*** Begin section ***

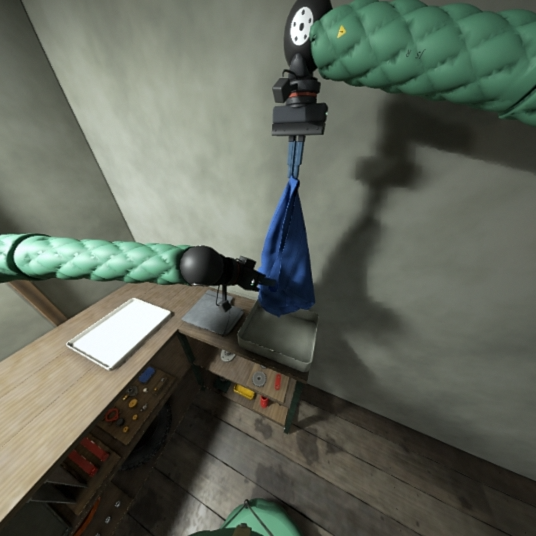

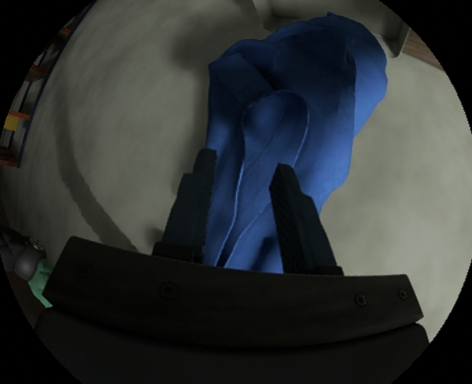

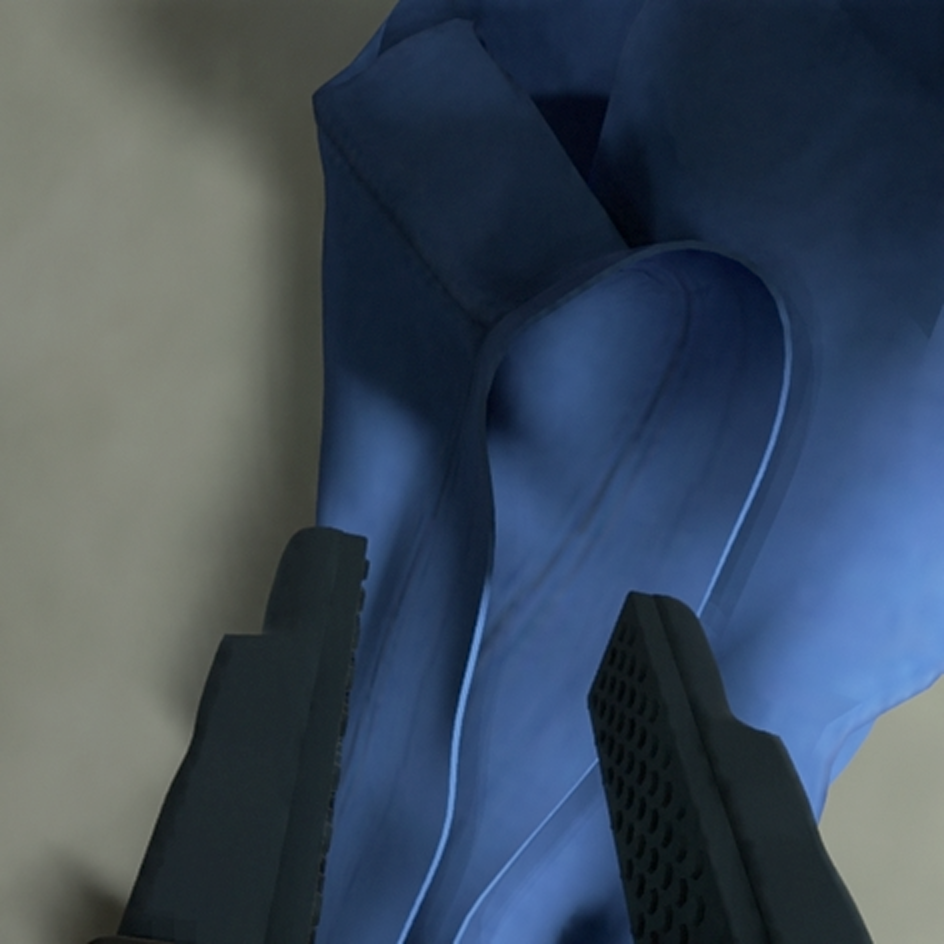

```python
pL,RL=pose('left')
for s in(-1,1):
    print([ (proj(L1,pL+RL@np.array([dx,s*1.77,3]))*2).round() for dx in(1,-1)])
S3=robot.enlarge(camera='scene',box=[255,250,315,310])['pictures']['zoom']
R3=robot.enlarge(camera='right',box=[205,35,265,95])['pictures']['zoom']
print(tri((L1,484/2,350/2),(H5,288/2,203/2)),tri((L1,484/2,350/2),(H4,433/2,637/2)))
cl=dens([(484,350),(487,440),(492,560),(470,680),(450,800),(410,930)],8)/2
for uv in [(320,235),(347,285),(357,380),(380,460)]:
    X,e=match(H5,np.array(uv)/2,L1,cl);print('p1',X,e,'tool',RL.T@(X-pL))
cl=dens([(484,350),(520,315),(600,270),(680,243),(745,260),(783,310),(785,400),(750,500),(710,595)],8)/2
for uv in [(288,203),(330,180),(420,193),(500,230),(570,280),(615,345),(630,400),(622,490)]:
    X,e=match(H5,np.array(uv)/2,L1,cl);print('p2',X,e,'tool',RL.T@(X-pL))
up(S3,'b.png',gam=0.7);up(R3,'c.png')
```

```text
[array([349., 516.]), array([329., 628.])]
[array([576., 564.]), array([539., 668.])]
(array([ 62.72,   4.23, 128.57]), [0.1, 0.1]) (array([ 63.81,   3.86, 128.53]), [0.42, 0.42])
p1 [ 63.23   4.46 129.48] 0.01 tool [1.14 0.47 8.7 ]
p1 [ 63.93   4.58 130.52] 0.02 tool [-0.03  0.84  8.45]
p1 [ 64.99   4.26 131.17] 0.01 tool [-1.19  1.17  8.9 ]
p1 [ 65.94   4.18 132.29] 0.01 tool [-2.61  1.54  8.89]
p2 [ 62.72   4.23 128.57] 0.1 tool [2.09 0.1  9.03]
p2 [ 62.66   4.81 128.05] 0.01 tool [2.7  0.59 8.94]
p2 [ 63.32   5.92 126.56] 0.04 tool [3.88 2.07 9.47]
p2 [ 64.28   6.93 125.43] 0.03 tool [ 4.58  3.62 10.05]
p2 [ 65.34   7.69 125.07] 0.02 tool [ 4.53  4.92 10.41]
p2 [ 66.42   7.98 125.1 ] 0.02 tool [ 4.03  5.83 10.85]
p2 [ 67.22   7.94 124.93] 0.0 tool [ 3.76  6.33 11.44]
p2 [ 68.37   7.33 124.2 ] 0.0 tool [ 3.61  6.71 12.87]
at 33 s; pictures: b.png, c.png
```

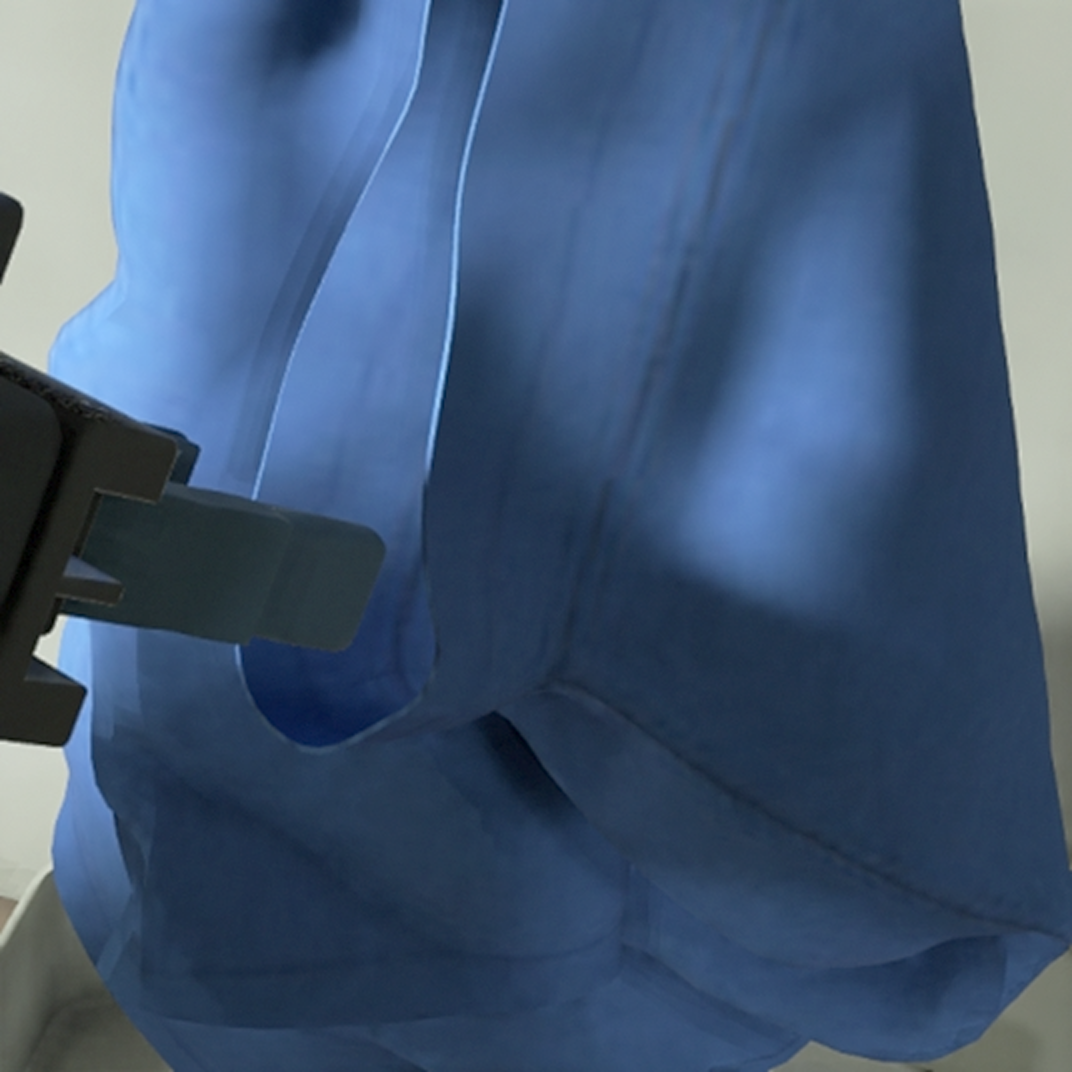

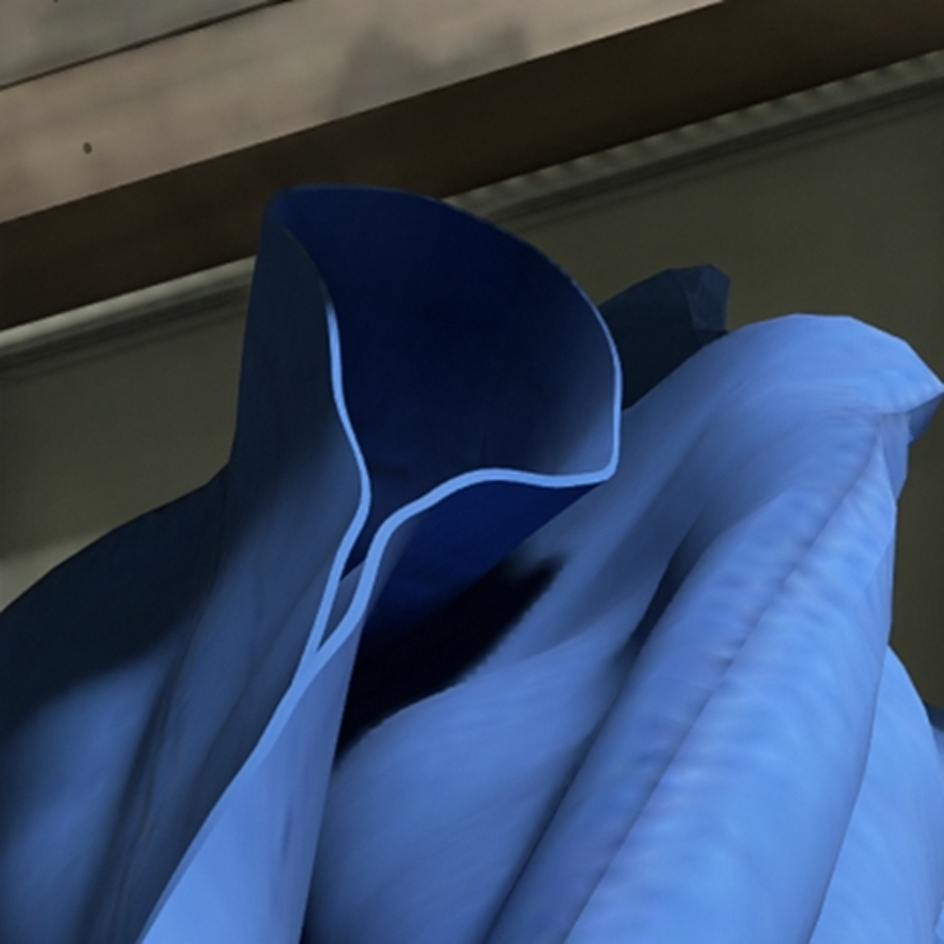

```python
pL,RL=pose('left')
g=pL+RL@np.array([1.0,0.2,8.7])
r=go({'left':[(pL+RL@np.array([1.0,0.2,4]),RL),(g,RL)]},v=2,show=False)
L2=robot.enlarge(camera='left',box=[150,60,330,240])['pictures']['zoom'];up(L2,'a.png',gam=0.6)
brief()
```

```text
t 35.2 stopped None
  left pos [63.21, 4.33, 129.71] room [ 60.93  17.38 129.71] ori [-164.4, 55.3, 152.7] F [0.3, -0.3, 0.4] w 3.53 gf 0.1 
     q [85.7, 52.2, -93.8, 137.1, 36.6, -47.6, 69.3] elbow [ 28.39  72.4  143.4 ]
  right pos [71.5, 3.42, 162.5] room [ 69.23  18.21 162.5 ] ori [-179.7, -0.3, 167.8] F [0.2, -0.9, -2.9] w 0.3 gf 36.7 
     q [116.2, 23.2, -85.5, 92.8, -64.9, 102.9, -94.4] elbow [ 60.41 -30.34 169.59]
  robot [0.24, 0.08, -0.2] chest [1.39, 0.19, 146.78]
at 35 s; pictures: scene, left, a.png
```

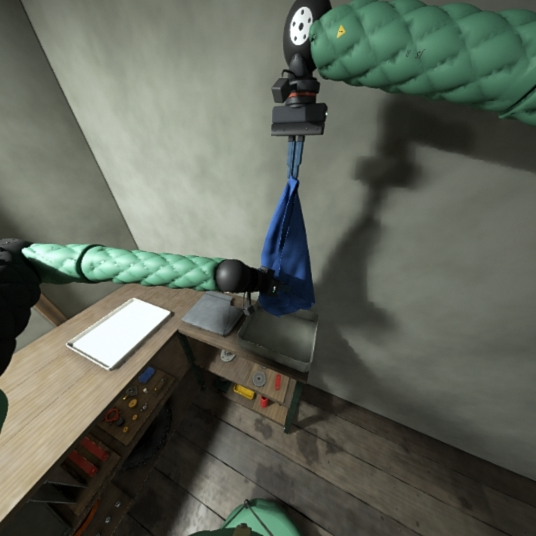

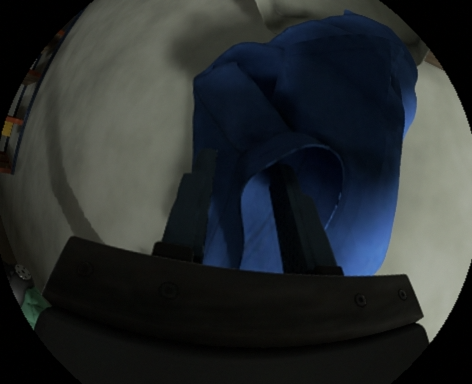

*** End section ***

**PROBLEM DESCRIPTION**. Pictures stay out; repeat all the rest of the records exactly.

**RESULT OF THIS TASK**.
```python
pL,RL=pose('left')
for s in(-1,1):
    print([ (proj(L1,pL+RL@np.array([dx,s*1.77,3]))*2).round() for dx in(1,-1)])
S3=robot.enlarge(camera='scene',box=[255,250,315,310])['pictures']['zoom']
R3=robot.enlarge(camera='right',box=[205,35,265,95])['pictures']['zoom']
print(tri((L1,484/2,350/2),(H5,288/2,203/2)),tri((L1,484/2,350/2),(H4,433/2,637/2)))
cl=dens([(484,350),(487,440),(492,560),(470,680),(450,800),(410,930)],8)/2
for uv in [(320,235),(347,285),(357,380),(380,460)]:
    X,e=match(H5,np.array(uv)/2,L1,cl);print('p1',X,e,'tool',RL.T@(X-pL))
cl=dens([(484,350),(520,315),(600,270),(680,243),(745,260),(783,310),(785,400),(750,500),(710,595)],8)/2
for uv in [(288,203),(330,180),(420,193),(500,230),(570,280),(615,345),(630,400),(622,490)]:
    X,e=match(H5,np.array(uv)/2,L1,cl);print('p2',X,e,'tool',RL.T@(X-pL))
up(S3,'b.png',gam=0.7);up(R3,'c.png')
```

```text
[array([349., 516.]), array([329., 628.])]
[array([576., 564.]), array([539., 668.])]
(array([ 62.72,   4.23, 128.57]), [0.1, 0.1]) (array([ 63.81,   3.86, 128.53]), [0.42, 0.42])
p1 [ 63.23   4.46 129.48] 0.01 tool [1.14 0.47 8.7 ]
p1 [ 63.93   4.58 130.52] 0.02 tool [-0.03  0.84  8.45]
p1 [ 64.99   4.26 131.17] 0.01 tool [-1.19  1.17  8.9 ]
p1 [ 65.94   4.18 132.29] 0.01 tool [-2.61  1.54  8.89]
p2 [ 62.72   4.23 128.57] 0.1 tool [2.09 0.1  9.03]
p2 [ 62.66   4.81 128.05] 0.01 tool [2.7  0.59 8.94]
p2 [ 63.32   5.92 126.56] 0.04 tool [3.88 2.07 9.47]
p2 [ 64.28   6.93 125.43] 0.03 tool [ 4.58  3.62 10.05]
p2 [ 65.34   7.69 125.07] 0.02 tool [ 4.53  4.92 10.41]
p2 [ 66.42   7.98 125.1 ] 0.02 tool [ 4.03  5.83 10.85]
p2 [ 67.22   7.94 124.93] 0.0 tool [ 3.76  6.33 11.44]
p2 [ 68.37   7.33 124.2 ] 0.0 tool [ 3.61  6.71 12.87]
at 33 s; pictures: b.png, c.png
```



```python
pL,RL=pose('left')
g=pL+RL@np.array([1.0,0.2,8.7])
r=go({'left':[(pL+RL@np.array([1.0,0.2,4]),RL),(g,RL)]},v=2,show=False)
L2=robot.enlarge(camera='left',box=[150,60,330,240])['pictures']['zoom'];up(L2,'a.png',gam=0.6)
brief()
```

```text
t 35.2 stopped None
  left pos [63.21, 4.33, 129.71] room [ 60.93  17.38 129.71] ori [-164.4, 55.3, 152.7] F [0.3, -0.3, 0.4] w 3.53 gf 0.1 
     q [85.7, 52.2, -93.8, 137.1, 36.6, -47.6, 69.3] elbow [ 28.39  72.4  143.4 ]
  right pos [71.5, 3.42, 162.5] room [ 69.23  18.21 162.5 ] ori [-179.7, -0.3, 167.8] F [0.2, -0.9, -2.9] w 0.3 gf 36.7 
     q [116.2, 23.2, -85.5, 92.8, -64.9, 102.9, -94.4] elbow [ 60.41 -30.34 169.59]
  robot [0.24, 0.08, -0.2] chest [1.39, 0.19, 146.78]
at 35 s; pictures: scene, left, a.png
```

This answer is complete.